The next step that CDC took was to inoculate the public to the dangers of the viruses through public and private information. OCC needs to do the same. They must mobilize at all levels to counter the viral infections- be they the attempt to lower voter turnout, inflame social issues or spread lies through the snake oil salesmen so easily available for hire to the republicans.

CDC also was very vigilant in identifying the viruses in its initial stages. So must OCC. The moment a falsehood is spread in any regional or local market, they must take up cudgels and bludgeon them to death before they can go viral.
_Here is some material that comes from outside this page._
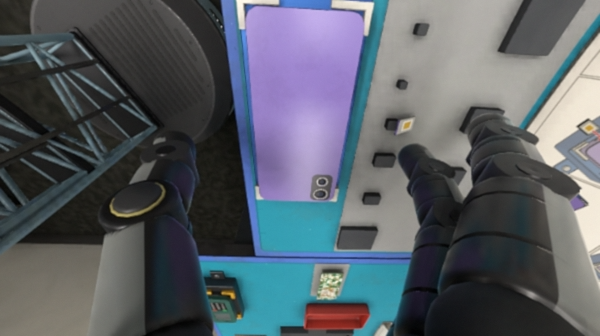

Finally, CDC  set out to identify the source of these viruses and take action. Thus cattle were culled, pigs were slaughtered and export of these meats banned. OCC needs to identify the source of these viral strains and to expose them. The wealthy donors hiding behind vaccous names like American Crossroads, Freedom Watch, all need to be made accountable by suing them in local courts of law. No radio or TV station should be permitted to air ads whose authors are anonymous. Donors to these shady groups need to be systematically confronted and the donees should not be allowed a pass in their interviews to the press. The courts should be challenged on all the major issues– perhaps a strip search , now permitted on the flimsiest of excuses , may help concentrate their minds as well, on what is required to preserve democracy in the country


There are strategies available. OCC only needs to act on them and not sit around bemoaning the state of the union and pundits need to stop wringing their hands at the vile nature of politics that they do so much to promote by trying to be objective.